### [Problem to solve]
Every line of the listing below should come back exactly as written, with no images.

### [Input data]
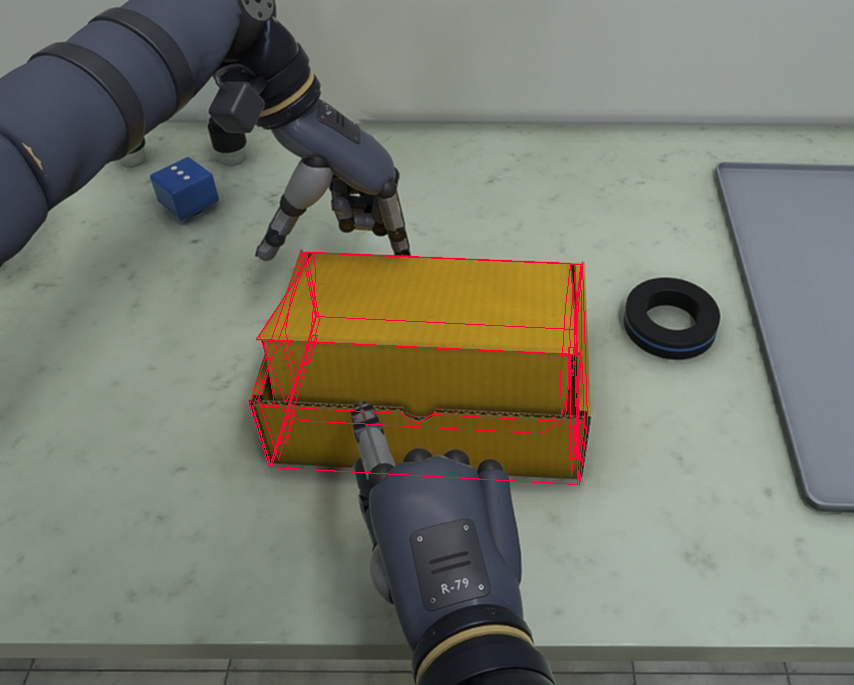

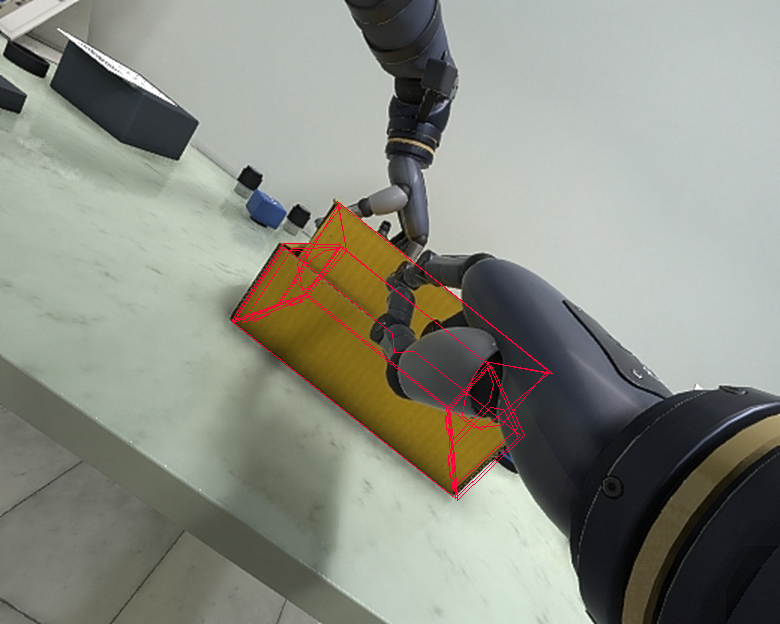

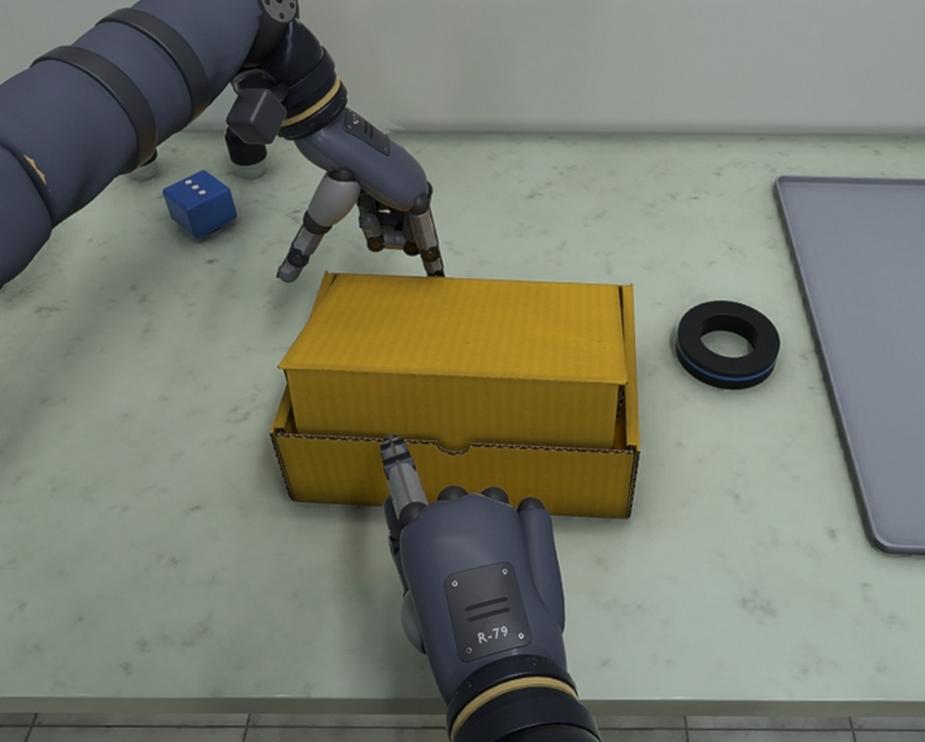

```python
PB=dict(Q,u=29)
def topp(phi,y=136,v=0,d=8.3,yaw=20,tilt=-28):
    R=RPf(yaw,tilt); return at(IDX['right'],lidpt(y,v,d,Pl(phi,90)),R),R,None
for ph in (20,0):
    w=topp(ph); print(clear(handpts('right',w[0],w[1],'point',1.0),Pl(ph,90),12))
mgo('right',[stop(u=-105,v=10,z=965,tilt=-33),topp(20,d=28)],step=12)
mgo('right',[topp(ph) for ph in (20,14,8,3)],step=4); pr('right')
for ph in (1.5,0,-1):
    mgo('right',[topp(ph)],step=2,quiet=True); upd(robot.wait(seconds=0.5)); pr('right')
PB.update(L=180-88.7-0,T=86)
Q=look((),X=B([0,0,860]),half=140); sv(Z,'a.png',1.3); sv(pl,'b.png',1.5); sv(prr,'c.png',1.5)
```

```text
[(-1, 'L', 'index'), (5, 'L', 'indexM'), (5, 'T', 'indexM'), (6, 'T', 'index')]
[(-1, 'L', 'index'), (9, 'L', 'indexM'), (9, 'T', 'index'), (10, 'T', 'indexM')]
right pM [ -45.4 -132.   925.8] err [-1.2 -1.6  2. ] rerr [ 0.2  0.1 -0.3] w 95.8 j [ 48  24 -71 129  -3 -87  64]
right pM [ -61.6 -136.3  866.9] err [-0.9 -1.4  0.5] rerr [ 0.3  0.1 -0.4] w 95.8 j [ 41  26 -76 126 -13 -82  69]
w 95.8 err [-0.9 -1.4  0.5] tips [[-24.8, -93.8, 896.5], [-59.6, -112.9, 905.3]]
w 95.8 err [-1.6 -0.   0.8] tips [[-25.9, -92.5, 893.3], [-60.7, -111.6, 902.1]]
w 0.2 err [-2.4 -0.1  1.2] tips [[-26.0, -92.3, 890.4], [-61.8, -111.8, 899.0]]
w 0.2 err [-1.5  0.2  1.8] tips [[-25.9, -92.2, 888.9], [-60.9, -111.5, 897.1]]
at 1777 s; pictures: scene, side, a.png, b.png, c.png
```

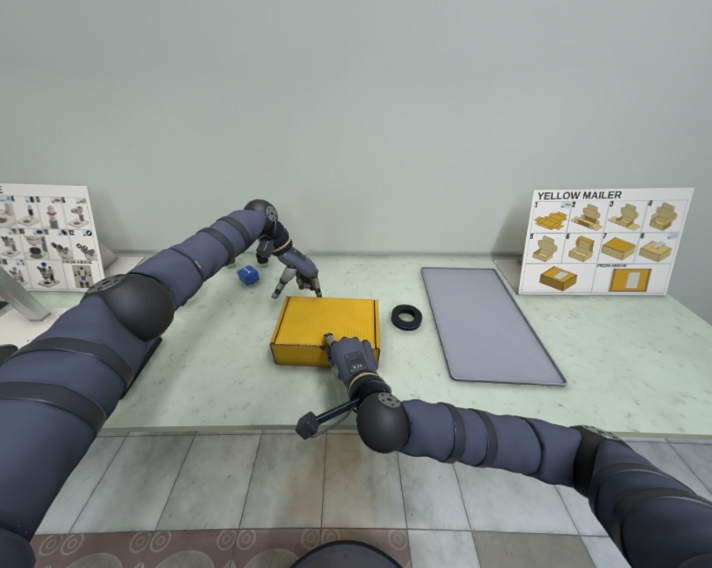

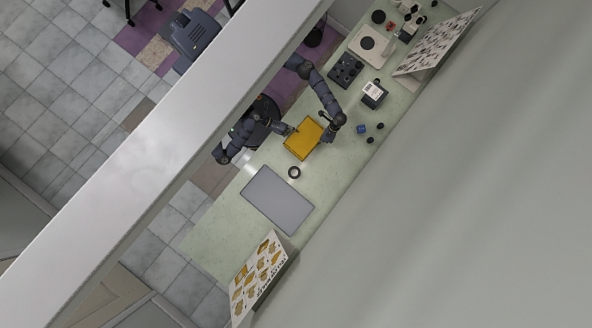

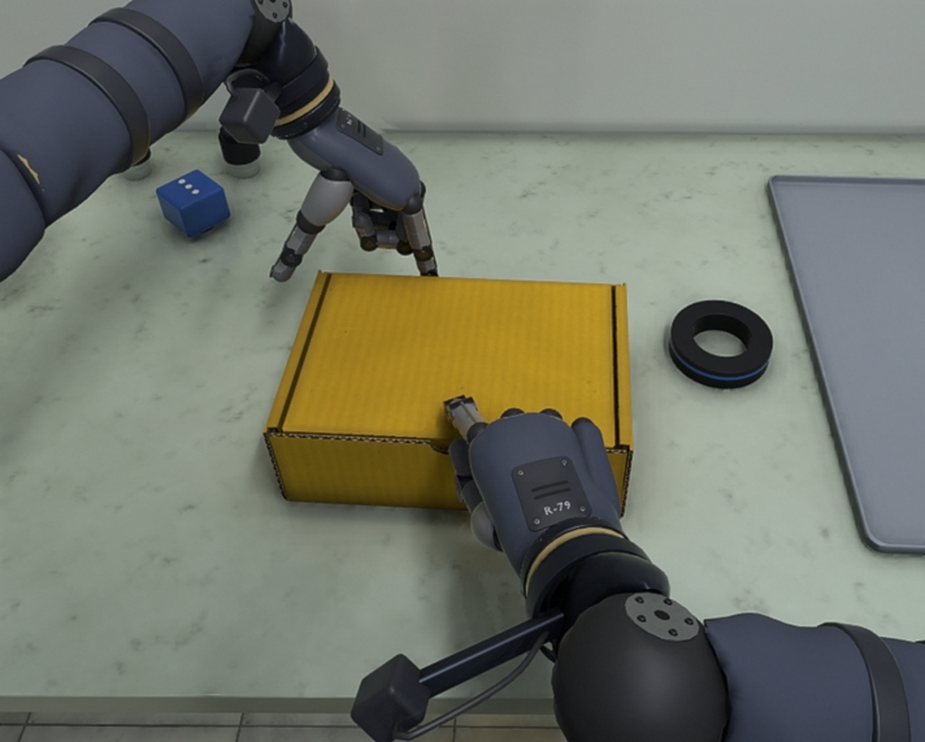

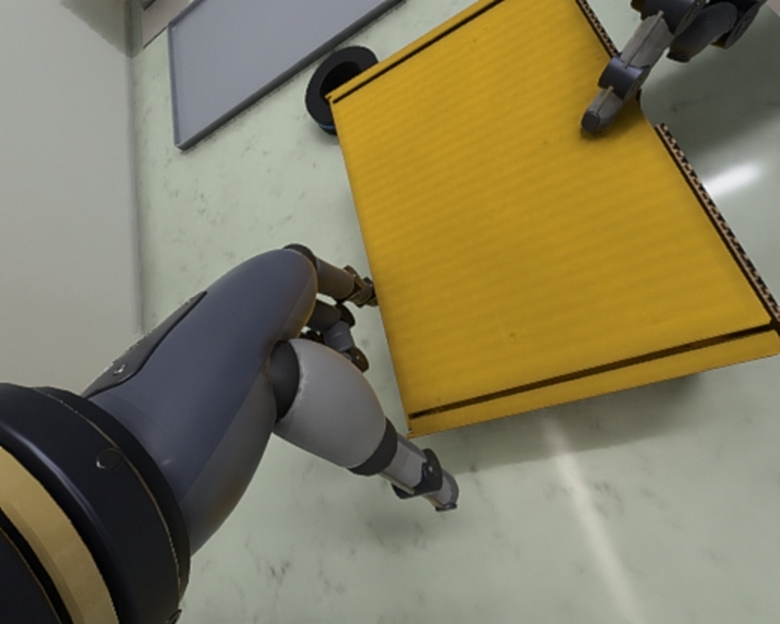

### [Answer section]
```python
PB=dict(Q,u=29)
def topp(phi,y=136,v=0,d=8.3,yaw=20,tilt=-28):
    R=RPf(yaw,tilt); return at(IDX['right'],lidpt(y,v,d,Pl(phi,90)),R),R,None
for ph in (20,0):
    w=topp(ph); print(clear(handpts('right',w[0],w[1],'point',1.0),Pl(ph,90),12))
mgo('right',[stop(u=-105,v=10,z=965,tilt=-33),topp(20,d=28)],step=12)
mgo('right',[topp(ph) for ph in (20,14,8,3)],step=4); pr('right')
for ph in (1.5,0,-1):
    mgo('right',[topp(ph)],step=2,quiet=True); upd(robot.wait(seconds=0.5)); pr('right')
PB.update(L=180-88.7-0,T=86)
Q=look((),X=B([0,0,860]),half=140); sv(Z,'a.png',1.3); sv(pl,'b.png',1.5); sv(prr,'c.png',1.5)
```

```text
[(-1, 'L', 'index'), (5, 'L', 'indexM'), (5, 'T', 'indexM'), (6, 'T', 'index')]
[(-1, 'L', 'index'), (9, 'L', 'indexM'), (9, 'T', 'index'), (10, 'T', 'indexM')]
right pM [ -45.4 -132.   925.8] err [-1.2 -1.6  2. ] rerr [ 0.2  0.1 -0.3] w 95.8 j [ 48  24 -71 129  -3 -87  64]
right pM [ -61.6 -136.3  866.9] err [-0.9 -1.4  0.5] rerr [ 0.3  0.1 -0.4] w 95.8 j [ 41  26 -76 126 -13 -82  69]
w 95.8 err [-0.9 -1.4  0.5] tips [[-24.8, -93.8, 896.5], [-59.6, -112.9, 905.3]]
w 95.8 err [-1.6 -0.   0.8] tips [[-25.9, -92.5, 893.3], [-60.7, -111.6, 902.1]]
w 0.2 err [-2.4 -0.1  1.2] tips [[-26.0, -92.3, 890.4], [-61.8, -111.8, 899.0]]
w 0.2 err [-1.5  0.2  1.8] tips [[-25.9, -92.2, 888.9], [-60.9, -111.5, 897.1]]
at 1777 s; pictures: scene, side, a.png, b.png, c.png
```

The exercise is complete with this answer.